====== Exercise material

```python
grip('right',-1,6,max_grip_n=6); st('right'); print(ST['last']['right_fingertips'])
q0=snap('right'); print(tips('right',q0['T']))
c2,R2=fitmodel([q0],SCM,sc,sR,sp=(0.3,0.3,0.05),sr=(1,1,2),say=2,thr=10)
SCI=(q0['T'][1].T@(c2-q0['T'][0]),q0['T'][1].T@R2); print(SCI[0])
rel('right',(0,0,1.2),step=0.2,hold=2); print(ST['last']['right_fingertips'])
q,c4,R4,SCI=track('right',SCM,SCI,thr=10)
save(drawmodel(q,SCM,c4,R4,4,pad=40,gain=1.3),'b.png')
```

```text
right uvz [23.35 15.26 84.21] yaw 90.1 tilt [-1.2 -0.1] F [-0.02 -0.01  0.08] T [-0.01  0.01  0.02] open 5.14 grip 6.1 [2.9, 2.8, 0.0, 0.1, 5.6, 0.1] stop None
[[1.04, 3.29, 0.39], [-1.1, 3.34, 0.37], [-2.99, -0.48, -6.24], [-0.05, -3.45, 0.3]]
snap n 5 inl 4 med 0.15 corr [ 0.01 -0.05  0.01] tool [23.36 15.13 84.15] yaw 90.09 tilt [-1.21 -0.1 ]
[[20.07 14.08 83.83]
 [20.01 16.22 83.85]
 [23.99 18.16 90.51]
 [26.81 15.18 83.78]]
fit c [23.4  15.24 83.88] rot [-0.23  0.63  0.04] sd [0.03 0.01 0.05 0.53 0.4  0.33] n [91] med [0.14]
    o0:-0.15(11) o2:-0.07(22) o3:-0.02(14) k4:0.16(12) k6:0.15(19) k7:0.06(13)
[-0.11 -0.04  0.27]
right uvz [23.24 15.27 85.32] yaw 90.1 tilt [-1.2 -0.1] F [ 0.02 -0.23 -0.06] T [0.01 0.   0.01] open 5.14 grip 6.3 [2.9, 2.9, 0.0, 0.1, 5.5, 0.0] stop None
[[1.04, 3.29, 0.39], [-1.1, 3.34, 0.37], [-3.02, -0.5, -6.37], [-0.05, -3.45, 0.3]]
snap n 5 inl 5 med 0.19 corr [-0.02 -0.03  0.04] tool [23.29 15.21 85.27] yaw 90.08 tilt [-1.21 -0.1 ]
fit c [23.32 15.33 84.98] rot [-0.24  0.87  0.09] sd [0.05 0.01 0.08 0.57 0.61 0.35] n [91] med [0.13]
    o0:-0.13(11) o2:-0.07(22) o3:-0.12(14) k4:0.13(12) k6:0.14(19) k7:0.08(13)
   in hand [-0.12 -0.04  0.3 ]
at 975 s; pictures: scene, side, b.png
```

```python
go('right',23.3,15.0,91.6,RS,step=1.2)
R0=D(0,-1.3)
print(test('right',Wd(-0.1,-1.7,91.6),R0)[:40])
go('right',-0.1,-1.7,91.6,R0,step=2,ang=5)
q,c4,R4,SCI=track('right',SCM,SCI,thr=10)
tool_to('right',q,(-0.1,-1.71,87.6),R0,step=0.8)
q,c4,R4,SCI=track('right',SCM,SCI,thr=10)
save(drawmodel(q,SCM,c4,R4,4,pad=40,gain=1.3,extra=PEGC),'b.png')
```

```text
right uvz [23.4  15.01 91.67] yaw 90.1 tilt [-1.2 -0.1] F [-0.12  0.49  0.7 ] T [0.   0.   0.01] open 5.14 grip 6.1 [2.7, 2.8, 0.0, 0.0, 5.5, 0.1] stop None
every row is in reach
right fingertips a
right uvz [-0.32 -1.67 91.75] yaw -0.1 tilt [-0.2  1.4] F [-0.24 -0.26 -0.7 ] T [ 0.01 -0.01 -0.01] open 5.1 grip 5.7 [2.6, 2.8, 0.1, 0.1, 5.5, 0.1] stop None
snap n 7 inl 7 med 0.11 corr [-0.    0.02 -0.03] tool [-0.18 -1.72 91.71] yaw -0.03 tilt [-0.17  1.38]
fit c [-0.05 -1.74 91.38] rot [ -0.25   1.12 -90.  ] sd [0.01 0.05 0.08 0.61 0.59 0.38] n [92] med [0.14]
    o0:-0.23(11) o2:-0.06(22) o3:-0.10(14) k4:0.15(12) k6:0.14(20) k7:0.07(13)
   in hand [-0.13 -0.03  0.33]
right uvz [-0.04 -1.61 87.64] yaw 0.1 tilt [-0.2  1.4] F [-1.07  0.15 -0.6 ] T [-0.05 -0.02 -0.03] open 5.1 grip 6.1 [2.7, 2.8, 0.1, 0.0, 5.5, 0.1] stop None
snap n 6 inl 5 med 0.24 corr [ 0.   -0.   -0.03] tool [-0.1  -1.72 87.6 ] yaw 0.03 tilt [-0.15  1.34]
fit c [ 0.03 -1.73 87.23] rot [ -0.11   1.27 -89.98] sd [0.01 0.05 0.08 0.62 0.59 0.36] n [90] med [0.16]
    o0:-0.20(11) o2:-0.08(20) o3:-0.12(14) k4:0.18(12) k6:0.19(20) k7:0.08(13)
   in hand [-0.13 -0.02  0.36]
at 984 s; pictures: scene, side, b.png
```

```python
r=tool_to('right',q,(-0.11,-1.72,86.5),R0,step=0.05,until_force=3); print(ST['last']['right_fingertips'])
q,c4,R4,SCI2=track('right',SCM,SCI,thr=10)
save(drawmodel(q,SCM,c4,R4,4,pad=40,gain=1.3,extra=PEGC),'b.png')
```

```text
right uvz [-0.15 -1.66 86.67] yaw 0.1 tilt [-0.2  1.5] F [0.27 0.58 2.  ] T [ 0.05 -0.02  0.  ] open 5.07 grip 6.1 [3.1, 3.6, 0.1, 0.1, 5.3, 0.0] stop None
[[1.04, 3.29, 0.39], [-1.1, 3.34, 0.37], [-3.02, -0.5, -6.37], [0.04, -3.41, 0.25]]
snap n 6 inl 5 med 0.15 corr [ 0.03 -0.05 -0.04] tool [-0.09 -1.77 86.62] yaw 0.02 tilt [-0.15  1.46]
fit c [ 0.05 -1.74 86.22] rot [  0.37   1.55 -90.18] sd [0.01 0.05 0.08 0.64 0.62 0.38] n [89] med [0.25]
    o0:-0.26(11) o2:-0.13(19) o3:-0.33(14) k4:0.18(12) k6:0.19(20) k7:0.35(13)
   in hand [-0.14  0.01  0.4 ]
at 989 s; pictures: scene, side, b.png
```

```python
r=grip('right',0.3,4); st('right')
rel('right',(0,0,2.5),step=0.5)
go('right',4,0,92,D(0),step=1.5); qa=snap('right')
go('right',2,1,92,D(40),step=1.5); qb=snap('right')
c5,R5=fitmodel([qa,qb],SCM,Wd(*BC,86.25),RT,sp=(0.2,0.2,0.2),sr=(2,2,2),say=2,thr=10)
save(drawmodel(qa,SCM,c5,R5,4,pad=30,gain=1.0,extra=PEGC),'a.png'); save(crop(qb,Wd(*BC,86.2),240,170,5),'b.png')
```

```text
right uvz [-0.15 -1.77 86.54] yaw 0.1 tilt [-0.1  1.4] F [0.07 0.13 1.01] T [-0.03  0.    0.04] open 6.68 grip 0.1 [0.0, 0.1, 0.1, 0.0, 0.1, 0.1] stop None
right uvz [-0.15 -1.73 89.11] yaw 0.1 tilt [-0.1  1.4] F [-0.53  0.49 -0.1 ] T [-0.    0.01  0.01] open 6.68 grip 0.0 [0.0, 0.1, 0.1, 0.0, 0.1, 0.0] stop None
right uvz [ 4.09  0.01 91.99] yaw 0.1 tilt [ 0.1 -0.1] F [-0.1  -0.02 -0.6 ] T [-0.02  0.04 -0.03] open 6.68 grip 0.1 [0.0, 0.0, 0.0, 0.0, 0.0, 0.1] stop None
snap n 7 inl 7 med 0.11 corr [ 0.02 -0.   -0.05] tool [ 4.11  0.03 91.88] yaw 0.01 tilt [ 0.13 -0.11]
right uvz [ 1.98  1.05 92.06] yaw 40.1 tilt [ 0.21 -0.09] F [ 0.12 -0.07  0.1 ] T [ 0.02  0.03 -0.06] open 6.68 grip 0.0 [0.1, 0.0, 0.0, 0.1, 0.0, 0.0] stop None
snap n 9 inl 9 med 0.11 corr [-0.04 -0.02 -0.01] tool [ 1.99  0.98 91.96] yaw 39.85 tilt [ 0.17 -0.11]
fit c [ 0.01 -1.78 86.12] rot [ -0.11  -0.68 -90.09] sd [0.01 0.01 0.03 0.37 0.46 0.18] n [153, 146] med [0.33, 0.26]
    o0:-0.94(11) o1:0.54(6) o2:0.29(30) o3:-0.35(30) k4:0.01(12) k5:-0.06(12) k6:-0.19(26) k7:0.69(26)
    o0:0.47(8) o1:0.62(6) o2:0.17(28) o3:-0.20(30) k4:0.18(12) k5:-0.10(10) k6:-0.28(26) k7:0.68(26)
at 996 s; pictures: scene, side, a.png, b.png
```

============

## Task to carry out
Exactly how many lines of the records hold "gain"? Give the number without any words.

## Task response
4